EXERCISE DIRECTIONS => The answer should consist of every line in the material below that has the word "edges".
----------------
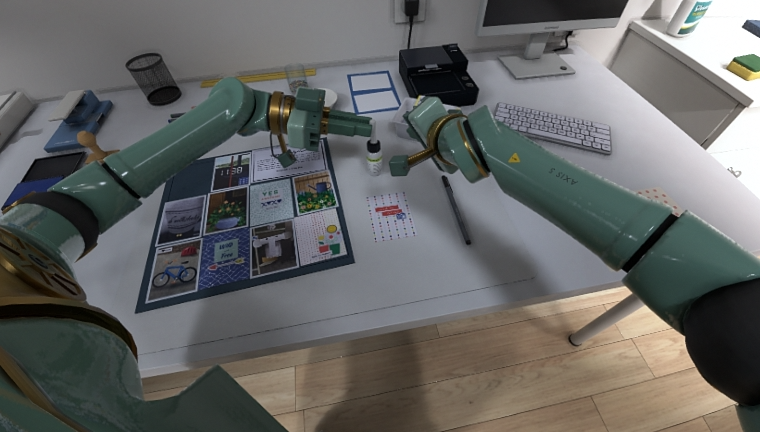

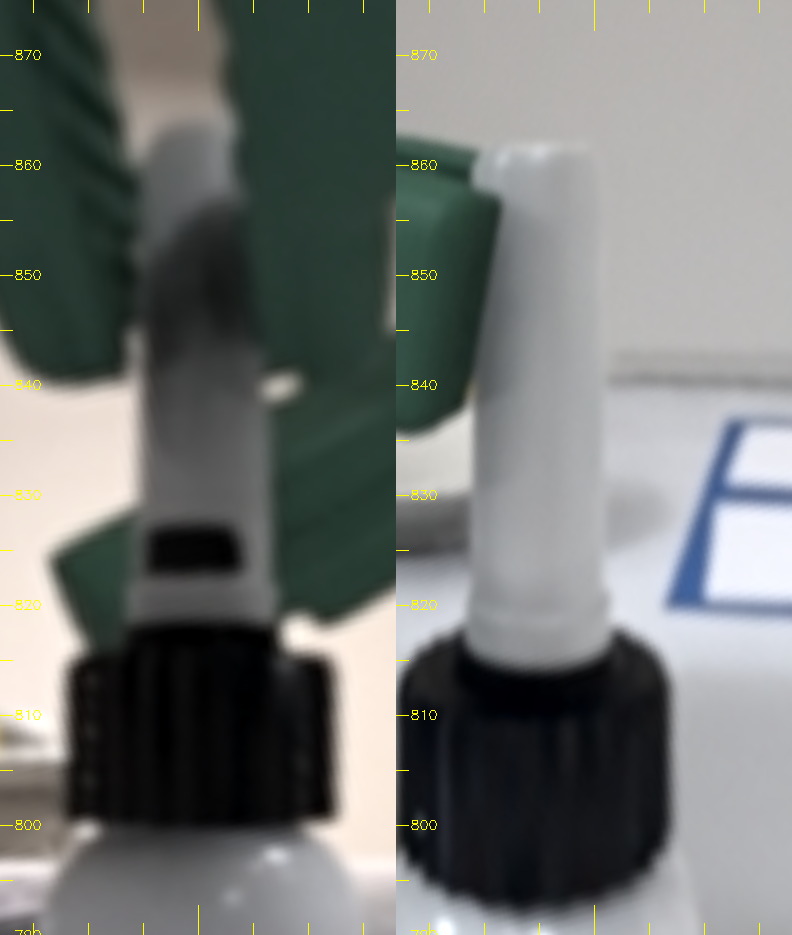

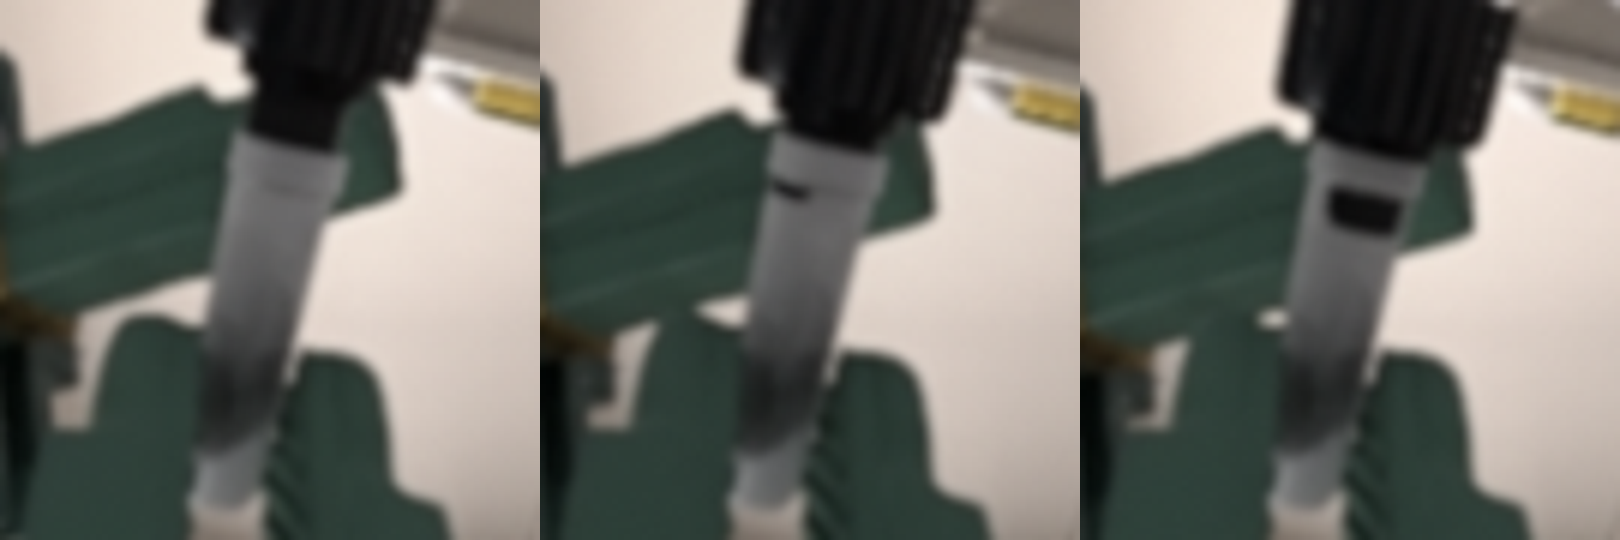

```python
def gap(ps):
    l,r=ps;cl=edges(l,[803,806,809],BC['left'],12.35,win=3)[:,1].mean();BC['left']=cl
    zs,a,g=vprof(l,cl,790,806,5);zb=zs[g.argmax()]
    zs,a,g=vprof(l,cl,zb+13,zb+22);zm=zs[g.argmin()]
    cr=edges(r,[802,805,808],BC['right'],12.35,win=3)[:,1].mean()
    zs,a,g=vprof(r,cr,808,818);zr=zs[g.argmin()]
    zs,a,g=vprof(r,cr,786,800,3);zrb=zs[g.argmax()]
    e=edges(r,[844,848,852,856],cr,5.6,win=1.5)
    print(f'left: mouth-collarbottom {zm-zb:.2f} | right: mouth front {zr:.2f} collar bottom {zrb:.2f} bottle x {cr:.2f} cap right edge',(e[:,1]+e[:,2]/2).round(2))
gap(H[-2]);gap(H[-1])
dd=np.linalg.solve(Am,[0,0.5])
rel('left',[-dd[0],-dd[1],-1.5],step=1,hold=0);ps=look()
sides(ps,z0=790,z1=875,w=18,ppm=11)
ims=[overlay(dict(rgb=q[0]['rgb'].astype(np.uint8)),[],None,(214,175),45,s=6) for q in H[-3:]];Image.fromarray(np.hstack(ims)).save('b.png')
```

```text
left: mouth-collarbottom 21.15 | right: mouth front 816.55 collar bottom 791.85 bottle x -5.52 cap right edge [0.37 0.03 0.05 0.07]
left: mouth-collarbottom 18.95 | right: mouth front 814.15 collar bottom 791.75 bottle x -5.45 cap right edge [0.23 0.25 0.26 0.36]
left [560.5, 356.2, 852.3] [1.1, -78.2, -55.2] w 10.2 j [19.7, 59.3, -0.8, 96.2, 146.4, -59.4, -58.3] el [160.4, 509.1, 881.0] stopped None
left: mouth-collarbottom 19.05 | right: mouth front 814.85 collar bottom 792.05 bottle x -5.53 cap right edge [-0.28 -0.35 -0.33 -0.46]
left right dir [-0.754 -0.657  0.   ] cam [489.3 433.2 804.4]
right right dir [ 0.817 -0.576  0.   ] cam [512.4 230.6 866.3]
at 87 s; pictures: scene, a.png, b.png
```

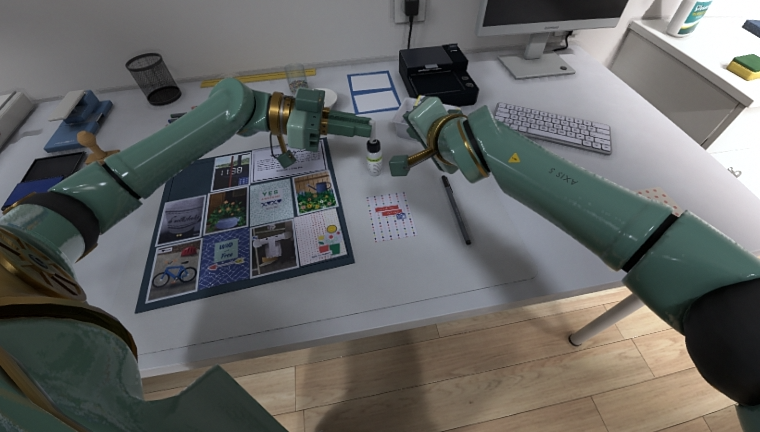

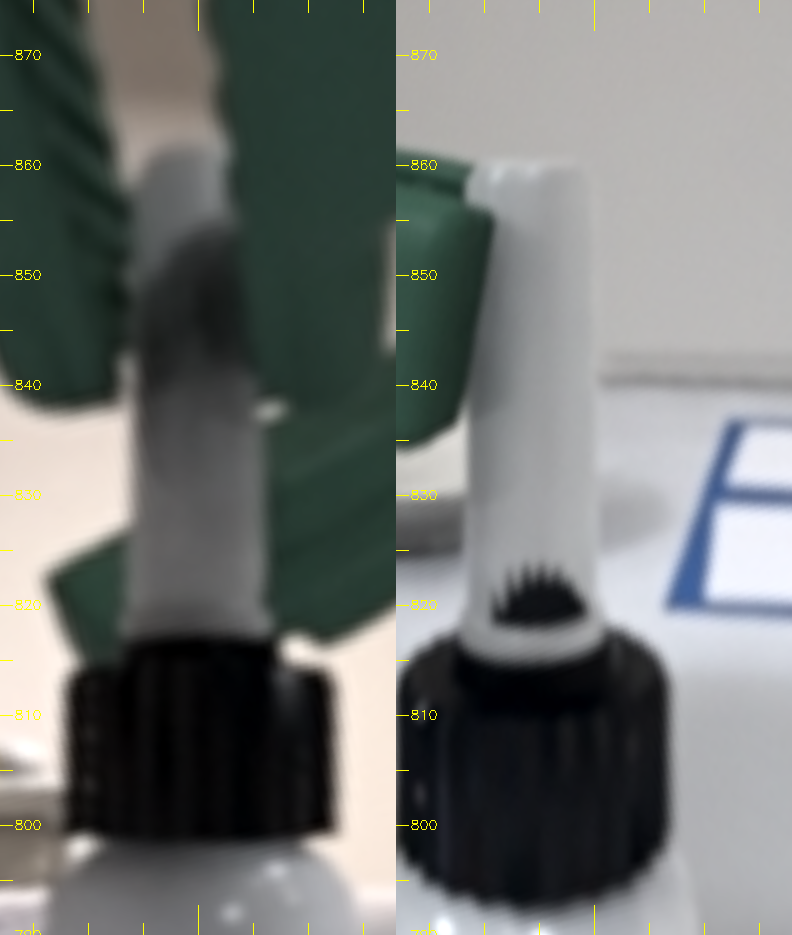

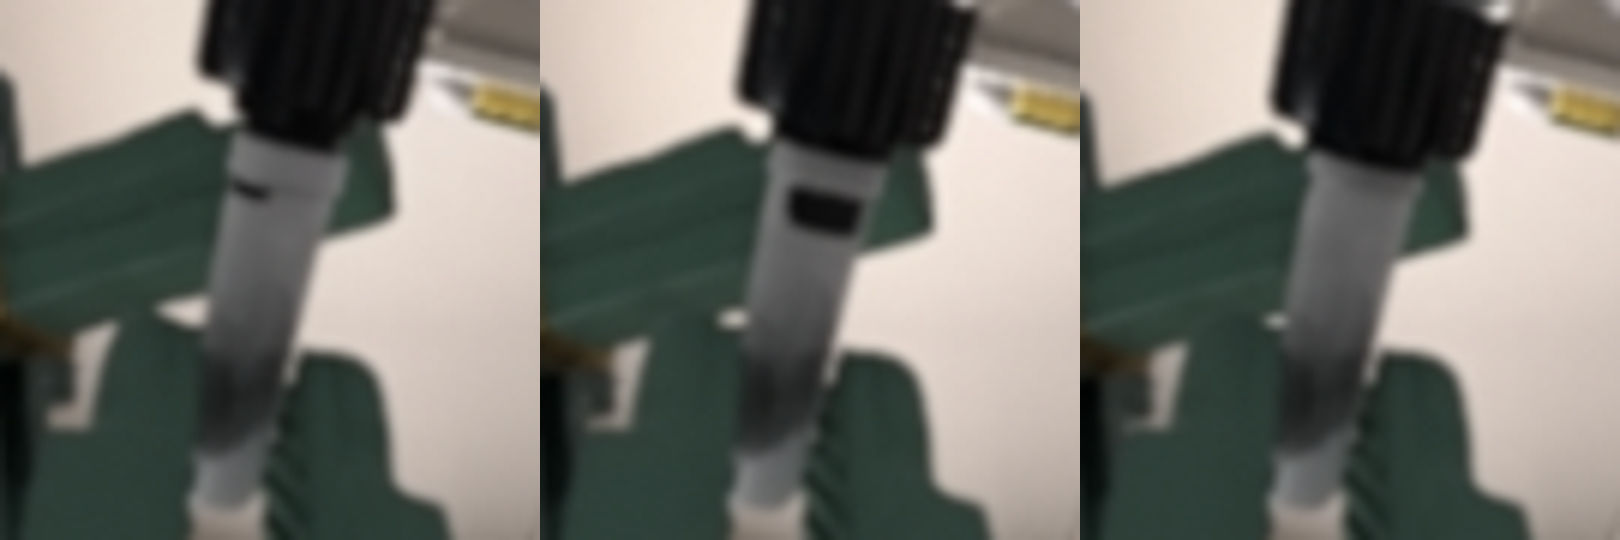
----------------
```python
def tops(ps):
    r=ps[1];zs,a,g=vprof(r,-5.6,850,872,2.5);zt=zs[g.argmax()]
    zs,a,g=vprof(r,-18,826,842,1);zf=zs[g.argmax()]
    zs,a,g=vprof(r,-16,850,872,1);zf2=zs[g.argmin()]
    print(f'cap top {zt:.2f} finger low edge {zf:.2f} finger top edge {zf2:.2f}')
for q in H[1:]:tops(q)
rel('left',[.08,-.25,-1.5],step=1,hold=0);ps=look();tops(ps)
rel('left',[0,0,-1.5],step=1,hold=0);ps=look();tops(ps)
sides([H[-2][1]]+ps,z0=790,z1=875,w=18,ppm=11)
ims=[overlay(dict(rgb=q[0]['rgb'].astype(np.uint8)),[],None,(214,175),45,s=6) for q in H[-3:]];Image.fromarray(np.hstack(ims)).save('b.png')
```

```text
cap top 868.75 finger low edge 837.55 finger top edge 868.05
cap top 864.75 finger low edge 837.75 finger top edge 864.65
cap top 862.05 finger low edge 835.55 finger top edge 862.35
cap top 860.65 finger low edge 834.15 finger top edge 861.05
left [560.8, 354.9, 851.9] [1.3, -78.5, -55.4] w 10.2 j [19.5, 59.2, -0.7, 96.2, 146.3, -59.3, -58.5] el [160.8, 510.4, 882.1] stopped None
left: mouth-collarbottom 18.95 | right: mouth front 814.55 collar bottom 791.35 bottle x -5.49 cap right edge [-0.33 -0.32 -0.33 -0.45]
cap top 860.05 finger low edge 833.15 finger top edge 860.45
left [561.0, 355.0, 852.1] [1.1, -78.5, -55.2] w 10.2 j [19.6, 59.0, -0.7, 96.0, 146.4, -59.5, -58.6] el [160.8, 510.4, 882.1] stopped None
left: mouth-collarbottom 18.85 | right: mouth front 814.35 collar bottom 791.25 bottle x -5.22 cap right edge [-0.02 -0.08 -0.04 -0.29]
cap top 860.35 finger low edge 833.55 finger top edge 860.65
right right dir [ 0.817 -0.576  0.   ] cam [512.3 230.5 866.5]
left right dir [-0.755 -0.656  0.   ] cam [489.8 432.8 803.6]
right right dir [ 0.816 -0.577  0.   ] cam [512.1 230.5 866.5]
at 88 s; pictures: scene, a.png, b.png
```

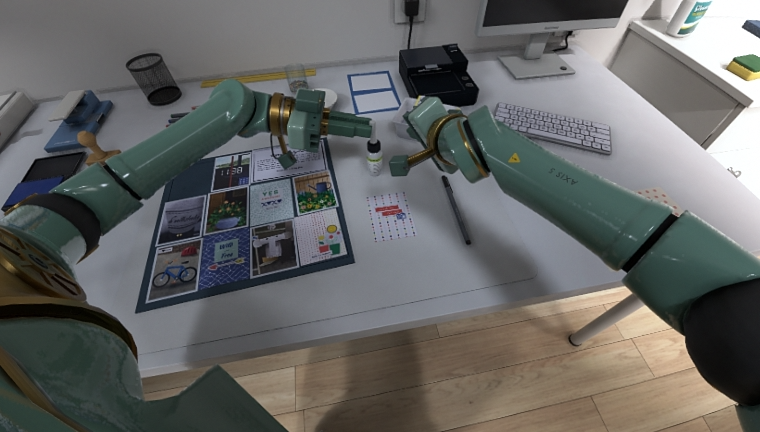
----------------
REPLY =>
    l,r=ps;cl=edges(l,[803,806,809],BC['left'],12.35,win=3)[:,1].mean();BC['left']=cl
    cr=edges(r,[802,805,808],BC['right'],12.35,win=3)[:,1].mean()
    e=edges(r,[844,848,852,856],cr,5.6,win=1.5)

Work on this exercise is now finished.